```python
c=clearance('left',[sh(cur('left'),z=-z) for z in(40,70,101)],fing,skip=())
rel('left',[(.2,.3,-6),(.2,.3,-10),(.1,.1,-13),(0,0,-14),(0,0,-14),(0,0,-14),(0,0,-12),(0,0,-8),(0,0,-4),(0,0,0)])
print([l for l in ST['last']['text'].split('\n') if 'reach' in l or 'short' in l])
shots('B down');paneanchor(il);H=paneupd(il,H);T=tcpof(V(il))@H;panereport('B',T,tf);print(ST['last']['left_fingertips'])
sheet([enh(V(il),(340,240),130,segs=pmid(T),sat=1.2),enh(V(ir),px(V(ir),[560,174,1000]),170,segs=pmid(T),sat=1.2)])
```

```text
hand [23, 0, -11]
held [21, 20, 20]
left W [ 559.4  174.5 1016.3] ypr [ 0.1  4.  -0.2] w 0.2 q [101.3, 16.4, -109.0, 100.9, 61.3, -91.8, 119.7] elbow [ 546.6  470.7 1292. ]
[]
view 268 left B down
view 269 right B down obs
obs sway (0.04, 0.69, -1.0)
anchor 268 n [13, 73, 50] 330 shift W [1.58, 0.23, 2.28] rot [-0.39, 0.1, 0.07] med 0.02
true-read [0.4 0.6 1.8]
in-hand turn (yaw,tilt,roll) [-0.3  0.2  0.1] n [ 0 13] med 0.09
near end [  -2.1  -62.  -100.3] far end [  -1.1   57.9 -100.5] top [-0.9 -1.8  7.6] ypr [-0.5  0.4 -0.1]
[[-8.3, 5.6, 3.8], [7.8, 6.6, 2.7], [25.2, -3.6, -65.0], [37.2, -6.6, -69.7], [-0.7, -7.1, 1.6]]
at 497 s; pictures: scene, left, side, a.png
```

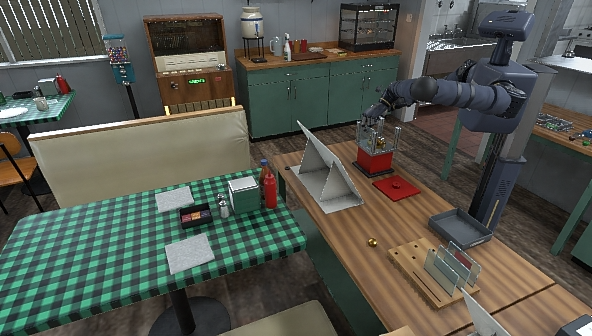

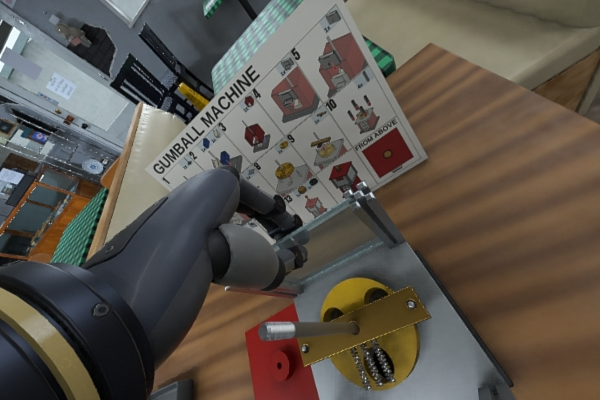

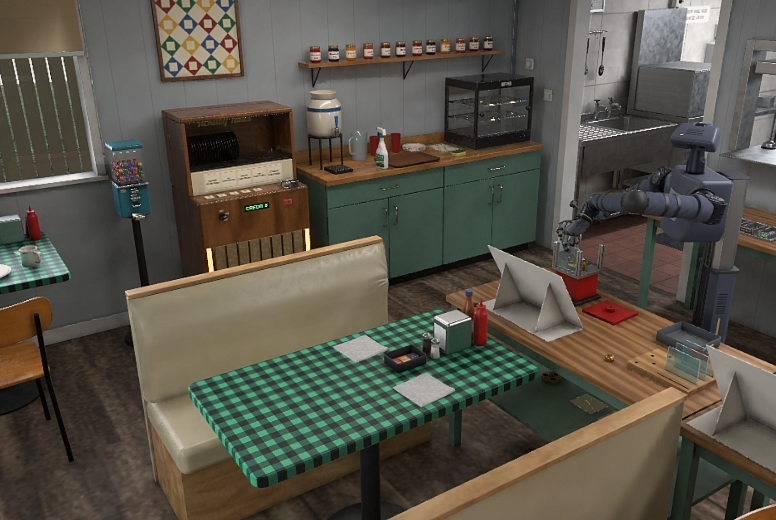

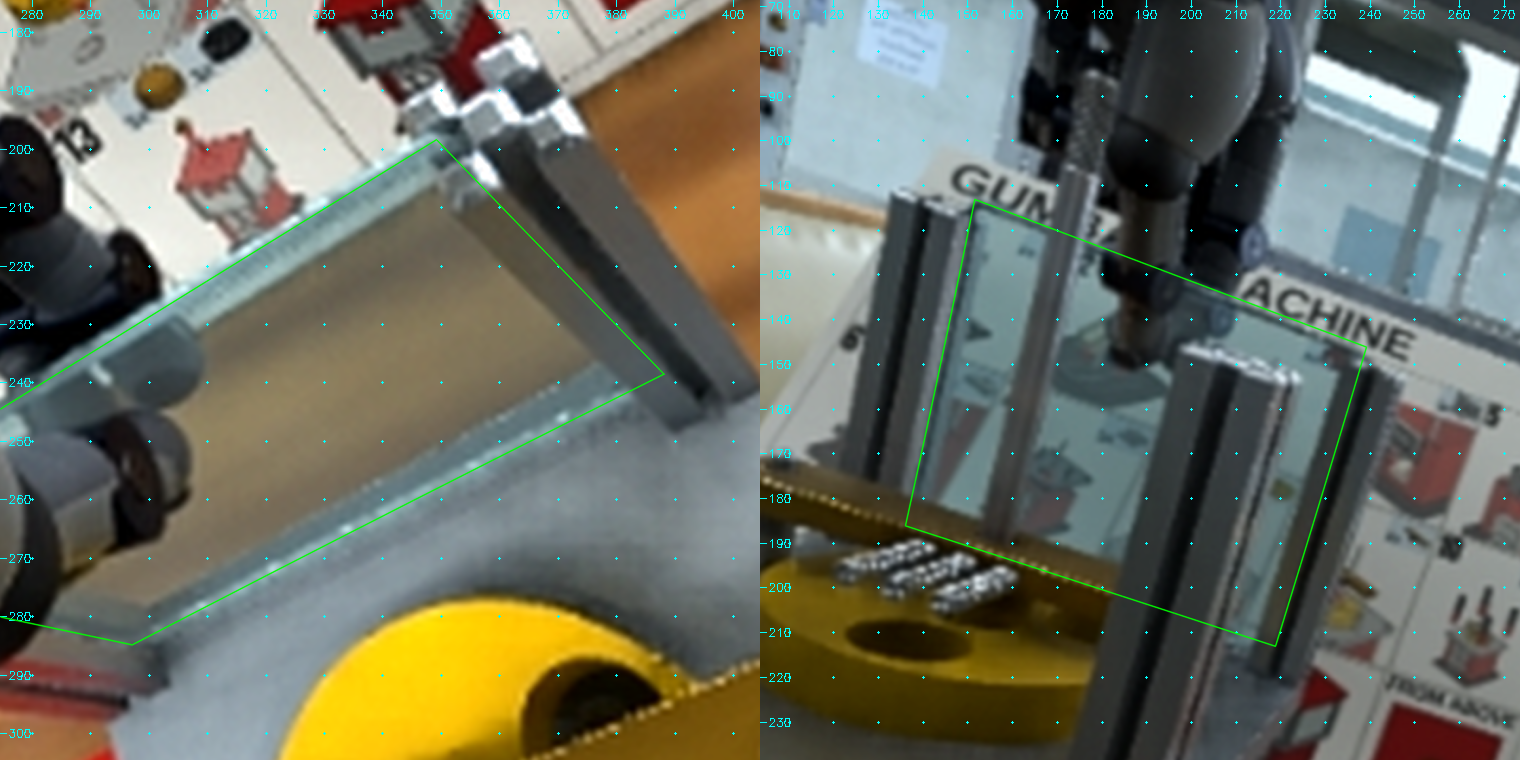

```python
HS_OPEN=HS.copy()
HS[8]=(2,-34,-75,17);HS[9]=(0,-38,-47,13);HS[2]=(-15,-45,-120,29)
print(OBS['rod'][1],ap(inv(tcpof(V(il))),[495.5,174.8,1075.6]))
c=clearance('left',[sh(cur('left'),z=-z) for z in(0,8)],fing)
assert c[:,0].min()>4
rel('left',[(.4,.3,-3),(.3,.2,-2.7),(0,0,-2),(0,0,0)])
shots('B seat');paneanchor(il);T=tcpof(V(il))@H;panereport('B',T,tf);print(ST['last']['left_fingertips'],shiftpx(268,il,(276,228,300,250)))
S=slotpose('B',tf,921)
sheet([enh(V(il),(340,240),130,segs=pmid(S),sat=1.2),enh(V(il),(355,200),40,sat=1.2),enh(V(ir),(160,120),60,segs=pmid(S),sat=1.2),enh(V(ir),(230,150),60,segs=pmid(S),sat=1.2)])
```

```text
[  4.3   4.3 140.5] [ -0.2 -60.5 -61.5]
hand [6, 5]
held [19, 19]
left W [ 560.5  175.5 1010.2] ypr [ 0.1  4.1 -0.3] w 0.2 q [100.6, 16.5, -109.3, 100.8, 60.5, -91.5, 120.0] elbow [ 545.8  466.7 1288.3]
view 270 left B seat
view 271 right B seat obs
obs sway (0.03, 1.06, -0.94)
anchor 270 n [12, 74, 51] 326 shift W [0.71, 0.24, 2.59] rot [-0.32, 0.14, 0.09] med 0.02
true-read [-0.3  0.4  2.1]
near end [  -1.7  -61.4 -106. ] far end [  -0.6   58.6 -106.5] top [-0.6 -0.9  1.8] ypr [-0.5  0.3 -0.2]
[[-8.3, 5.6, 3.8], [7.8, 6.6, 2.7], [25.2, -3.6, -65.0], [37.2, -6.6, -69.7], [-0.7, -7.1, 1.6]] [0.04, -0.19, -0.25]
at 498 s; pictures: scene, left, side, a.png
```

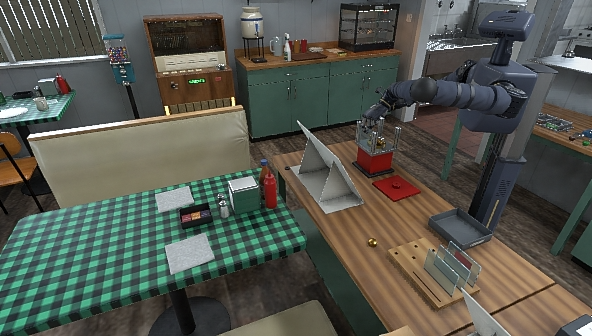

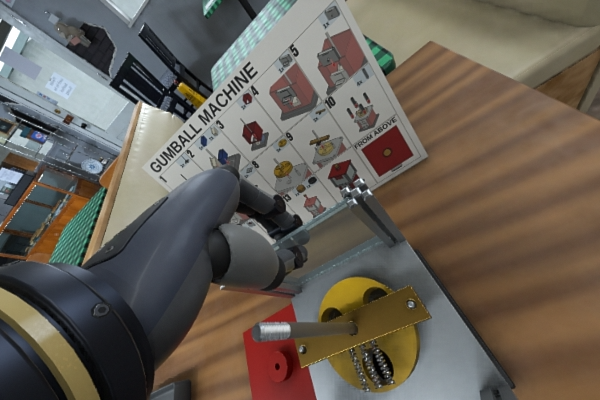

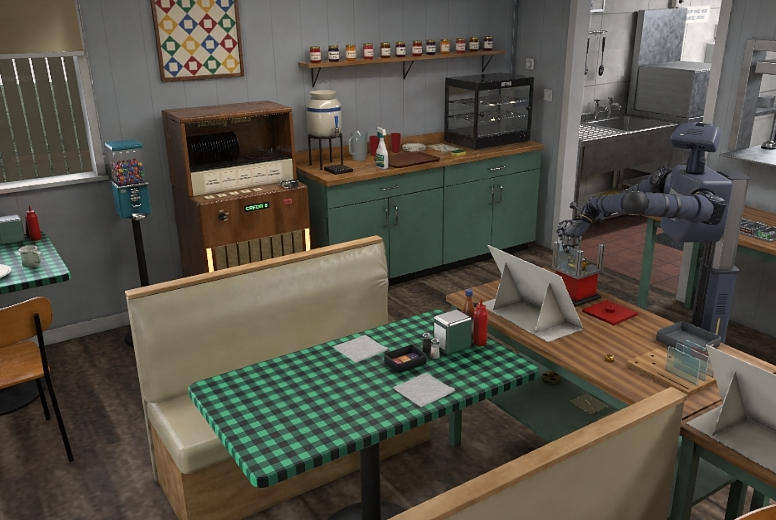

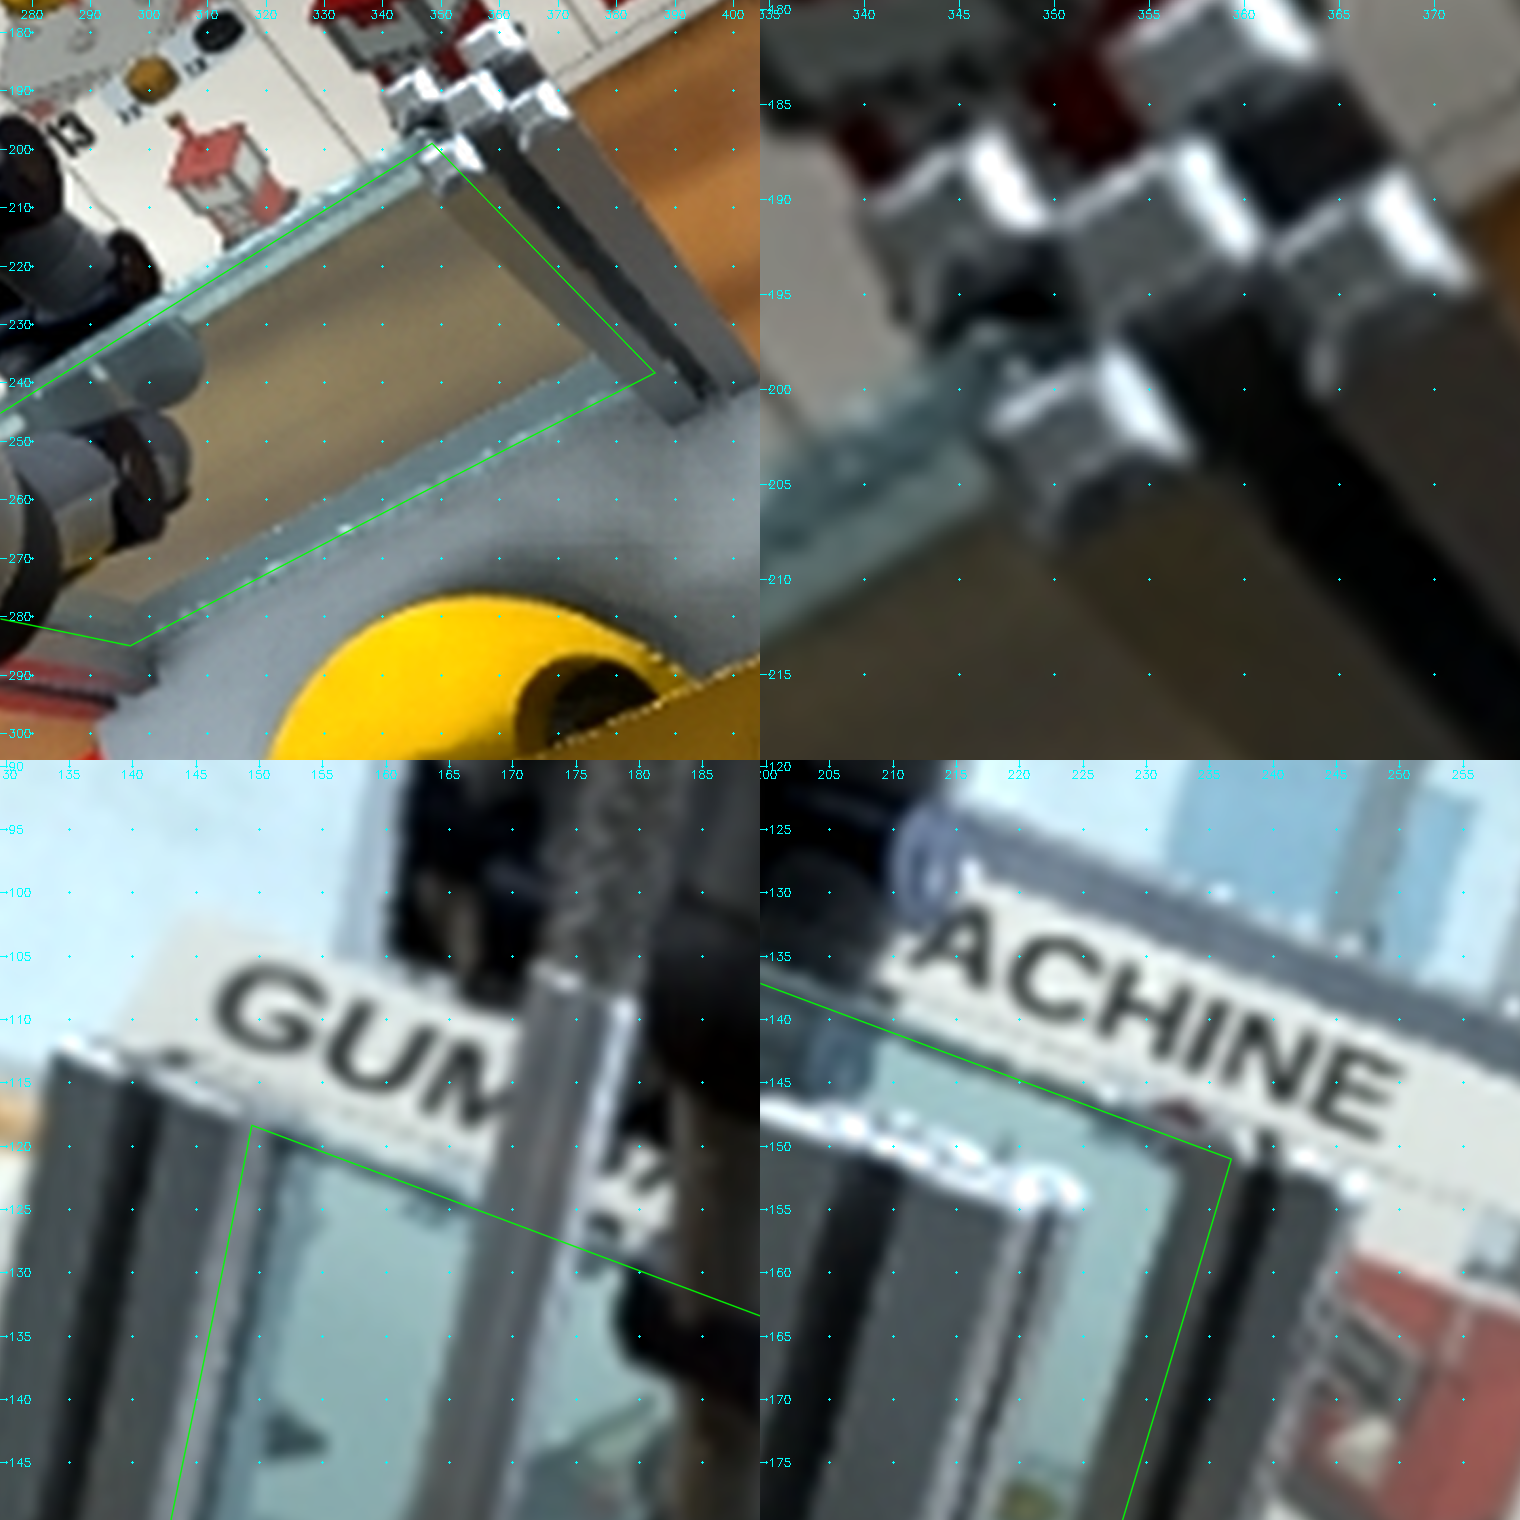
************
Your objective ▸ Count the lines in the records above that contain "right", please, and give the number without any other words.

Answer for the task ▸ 2